Sarah looked at the boy at the next desk. About thirty she guessed, okay looking if you liked computer nerds, which she didn't very much; he was wearing expensive clothes but mis-matched clothes that suggested he shopped for effect rather than pleasure. When she caught his eye, she smiled in his direction. "You new," he said curtly.
Sarah nodded. "You could show me the ropes," she said, attempting a smile.
The man swivelled in his chair, looking back towards his screen. "Nothing in it for me," he said, turning back towards his terminal.
Nice attitude, thought Sarah to herself, turning back towards her own screen. The IMF had just announced it had reached agreement on the latest phase of its Russian debt rescheduling programme. Sarah could feel her heart sink. The rouble had just jumped by thirteen percent against both the euro and the dollar and it was still climbing. On the sell contracts she had placed ten minutes earlier, her loses now came to $11,700,000.
Her total losses for the morning, she calculated, were now almost $16 million.
For a moment, she fell absolutely still, paralysed by indecision; the blood was starting to pump furiously through her veins, and, beneath her, she could feel her legs starting to tremble. There was, she decided, no possibility she could admit to losing sixteen million dollars in her first morning with the Fund. Only a certain amount of humiliation could be endured. One more trade, she told herself, the words echoing through her mind like bullets through a gun barrel. That is what I need to dig myself out of trouble.

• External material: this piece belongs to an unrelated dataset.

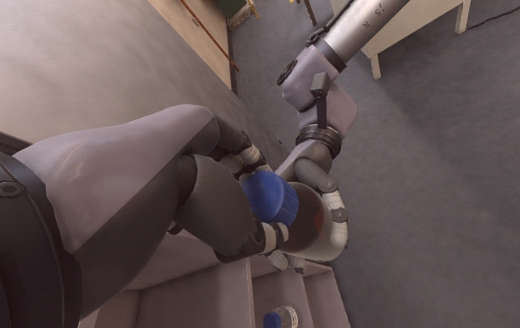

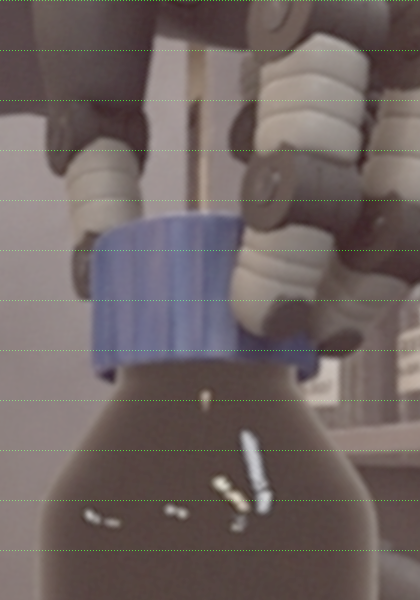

It would have to be a derivatives trade, she realised. It would be risky, she knew, but nothing else could make enough money quickly enough to recover her losses before anyone found out. Looking across the screen, she noticed the weakness in the Czech crown seemed to be turning; it was up almost two per cent against the euro this morning, and looked to be starting a sustained rally on the back of encouraging unemployment statistics. You just have to move with the opportunities, Sarah told herself. A great trader has to forget their losses instantly, just as every great striker immediately forgets a missed penalty. That was something else her father had taught her.

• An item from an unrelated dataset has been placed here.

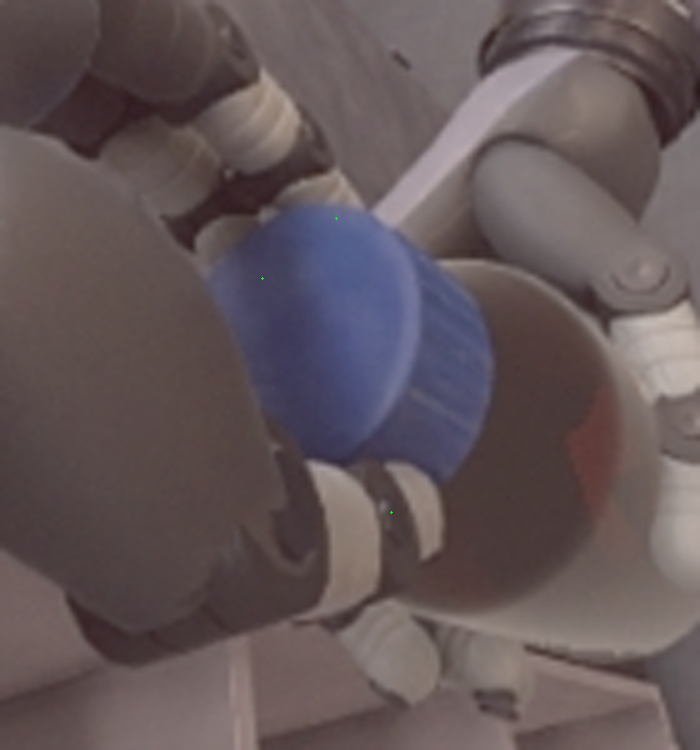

Her fingers moved swiftly across the keyboard, placing an order to purchase $7.5 billion dollars worth of Czech crowns. The buy options for that amount of money cost one per cent of the entire contract, $75 million dollars, which was just about what she had left her Leopard Fund account. I'll sell them in a few minutes, thought Sarah to herself. Just as soon as I have made good my losses. Taking a deep breath, she closed her eyes and tried to calm the nerves rippling through her stomach. This should work she told herself. It has to.